We are planning the march to the Supreme Court now and you can help! Please donate today to the Litigation Victory Fund today.
Chuck Michel is the president of the California Rifle and Pistol Association.
We know that the case before SCOTUS is trying to clarify the right to carry outside the home.
I don’t think this will have a direct effect on bans on MSR’s. However…
It appears based on comments from Cavanaugh, and Thomas, they are looking for a case which will give them the opportunity to provide clarity on more than just whether or not you can carry. It appears they want to clarify what constitutes an infringement on our rights as a whole.
An example right now there is a single application of common use except here in California it is a two step application. I have a feeling they will look to provide guidance and remove the ability of states add on extra definitions which as we know will be work arounds to deny such rights to citizens.
Much like the current hand gun roster case. It is important to know that sure you can buy a hand gun, but only one that is either old on the list, or one that meets all the requirements of what the state deems safe. No new hand guns are going on to the roster since the new rules are not being done by any manufacturer.
So yes it will mean we need to wait however the ruling if in our favor and far reaching as we hope would essentially help determine the outcome in those cases.
In the unlikely event the SCOTUS manages to rule in the NY case that strict scrutiny must be applied for 2nd Amendment cases, it would drastically change the legal landscape for all 2A cases.
We would hope, but the fact of the matter is, they will NEVER acknowledge the right to own and carry guns.
Let’s say the SCOTUS says “Strict scrutiny” is the law of the land when it comes to the 2A next June.
Their courts will vomit a ruling like “Yes, strict scrutiny, but due to the dangerous nature of guns, and that the Constitution clearly isn’t a suicide pact, we rule infringement is necessary, and in the public good.”
That’s how they will treat the 2A, even if strict scrutiny is ruled. (And I have a sinking feeling they won’t go that far, I suspect they will invent a new form of scrutiny, like “Conditional Strict Scrutiny” or some other crapola…

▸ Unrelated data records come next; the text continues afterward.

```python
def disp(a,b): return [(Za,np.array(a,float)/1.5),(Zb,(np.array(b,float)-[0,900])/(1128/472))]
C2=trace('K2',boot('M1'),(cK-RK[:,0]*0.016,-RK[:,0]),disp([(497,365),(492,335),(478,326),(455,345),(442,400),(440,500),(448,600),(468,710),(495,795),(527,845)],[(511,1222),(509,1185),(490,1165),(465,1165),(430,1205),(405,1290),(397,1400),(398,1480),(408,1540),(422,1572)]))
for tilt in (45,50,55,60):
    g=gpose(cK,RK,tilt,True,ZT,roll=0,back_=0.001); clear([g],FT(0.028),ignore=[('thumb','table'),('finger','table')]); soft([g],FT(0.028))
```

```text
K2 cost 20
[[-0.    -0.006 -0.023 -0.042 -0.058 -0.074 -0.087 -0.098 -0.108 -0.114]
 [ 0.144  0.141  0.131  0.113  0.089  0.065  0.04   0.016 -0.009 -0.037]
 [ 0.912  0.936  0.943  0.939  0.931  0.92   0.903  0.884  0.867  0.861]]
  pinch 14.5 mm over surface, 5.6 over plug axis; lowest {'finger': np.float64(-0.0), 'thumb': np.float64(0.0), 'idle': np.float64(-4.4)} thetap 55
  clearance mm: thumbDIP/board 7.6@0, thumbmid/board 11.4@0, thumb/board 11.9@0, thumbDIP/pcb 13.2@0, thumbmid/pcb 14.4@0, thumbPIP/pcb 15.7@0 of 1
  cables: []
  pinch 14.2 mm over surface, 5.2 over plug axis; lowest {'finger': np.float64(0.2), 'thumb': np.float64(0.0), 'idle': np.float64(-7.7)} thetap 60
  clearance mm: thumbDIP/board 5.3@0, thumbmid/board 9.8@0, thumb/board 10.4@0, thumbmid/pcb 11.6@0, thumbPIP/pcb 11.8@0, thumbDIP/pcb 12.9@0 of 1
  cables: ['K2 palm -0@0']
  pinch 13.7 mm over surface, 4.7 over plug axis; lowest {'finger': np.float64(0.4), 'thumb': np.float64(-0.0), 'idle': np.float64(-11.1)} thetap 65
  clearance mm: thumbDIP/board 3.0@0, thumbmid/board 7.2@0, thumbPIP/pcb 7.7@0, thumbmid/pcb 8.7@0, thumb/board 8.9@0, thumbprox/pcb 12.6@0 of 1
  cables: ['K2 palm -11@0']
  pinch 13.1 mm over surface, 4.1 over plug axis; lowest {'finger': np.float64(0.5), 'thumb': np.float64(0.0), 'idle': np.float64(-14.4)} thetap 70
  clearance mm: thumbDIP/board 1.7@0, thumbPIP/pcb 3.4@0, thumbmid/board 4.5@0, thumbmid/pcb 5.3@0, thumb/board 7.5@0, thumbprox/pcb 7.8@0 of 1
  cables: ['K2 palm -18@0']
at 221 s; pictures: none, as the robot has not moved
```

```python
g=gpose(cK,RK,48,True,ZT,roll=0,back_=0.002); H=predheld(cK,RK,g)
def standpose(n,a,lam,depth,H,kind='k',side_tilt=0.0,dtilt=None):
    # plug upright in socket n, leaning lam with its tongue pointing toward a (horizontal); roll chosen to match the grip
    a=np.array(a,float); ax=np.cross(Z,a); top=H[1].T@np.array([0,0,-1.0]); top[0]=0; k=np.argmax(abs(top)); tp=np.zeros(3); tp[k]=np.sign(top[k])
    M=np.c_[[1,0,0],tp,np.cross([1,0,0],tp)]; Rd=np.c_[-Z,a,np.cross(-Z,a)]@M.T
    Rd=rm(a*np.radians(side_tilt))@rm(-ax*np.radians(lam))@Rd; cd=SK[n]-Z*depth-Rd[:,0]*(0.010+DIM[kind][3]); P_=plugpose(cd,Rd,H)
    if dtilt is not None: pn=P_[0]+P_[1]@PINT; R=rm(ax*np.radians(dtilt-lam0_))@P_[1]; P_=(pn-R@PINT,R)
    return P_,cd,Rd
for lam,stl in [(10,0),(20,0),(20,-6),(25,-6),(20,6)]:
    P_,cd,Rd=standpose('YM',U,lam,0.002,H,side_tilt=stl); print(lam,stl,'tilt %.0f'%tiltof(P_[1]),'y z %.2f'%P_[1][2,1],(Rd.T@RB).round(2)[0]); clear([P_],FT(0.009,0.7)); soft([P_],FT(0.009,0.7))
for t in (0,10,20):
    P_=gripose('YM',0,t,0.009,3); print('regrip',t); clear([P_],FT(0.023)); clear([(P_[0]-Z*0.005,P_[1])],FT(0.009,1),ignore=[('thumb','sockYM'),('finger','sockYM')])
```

Then Americans need to stand up, get out in public, and blatantly practice civil disobedience en masse! Every weekend there need to be thousands carrying these banned arms, mags, etc, and showing a BS unconstitutional law on paper won’t stop us from exercising our rights.
Nullify the infringements.
All this waiting is ridiculous. Rights have been infringed for 30 years! Just regarding the California ban. The hughes amendment and NFA need to be put down as well. All gun laws are infringements. Early cases in the 1800’s recognized and boldly stated this. Courts now ignore SCOTUS dexisions from history and from Heller and Macdonald.
Duncan v. Becerra (now v. Bonta) deals with CA’s ban on items considered to be “in common use”, so its outcome after the Ninth’s en banc will have direct impact.
They will never admit AR-pattern firearms are in common use, Haz.
Facts don’t matter to Leftist scum, only precious ‘feelz’, and black guns are scary, m’kay? 🙁
No pro-2A decision will survive a 9th circuit En Banc panel. 8 of the 11 judges on that panel hate the 2A. Win or lose, this fight won’t be over until the supremes get in the ring.
Even then, I have a bad feeling the SCOTUS will give them an ‘out’ to exploit…
There are 29 judges on the Ninth Circuit. An en banc panel consists of ten judges selected at random plus the chief judge. The current Chief Judge, Sidney Thomas, is a virulent antigunner but whose term of office is due to end fairly soon. There is a slight majority of Democrats after Trump was able to appoint a number of conservatives. That said, some (prior) Republican appointees voted with the majority in Young v. Hawaii which concluded that the Second does not extend beyond the home.
Chuck Michel and California Rifle and Pistol Association (CRPA) which is part of the NRA has done an amazing job with it’s legal efforts here in California. What I thought was impossible is becoming a reality in striking down California’s crazy anti gun laws.
I have followed Chuck Michel for several years and he has been an asset to the 2A community. If you have not had a chance to follow Chuck I suggest you do so. I also recommend donating to the CRPA they’re doing amazing work which I believe in the end will benefit the entire Second Amendment Community
The ruling means nothing because nothing is going to change. There is only one outcome: it goes en banc, The court as a whole upholds the ban with ridiculous reasoning, it gets appealed to the supreme court, supreme court does not take it or they will after it gets packed and rule in favor of the ban.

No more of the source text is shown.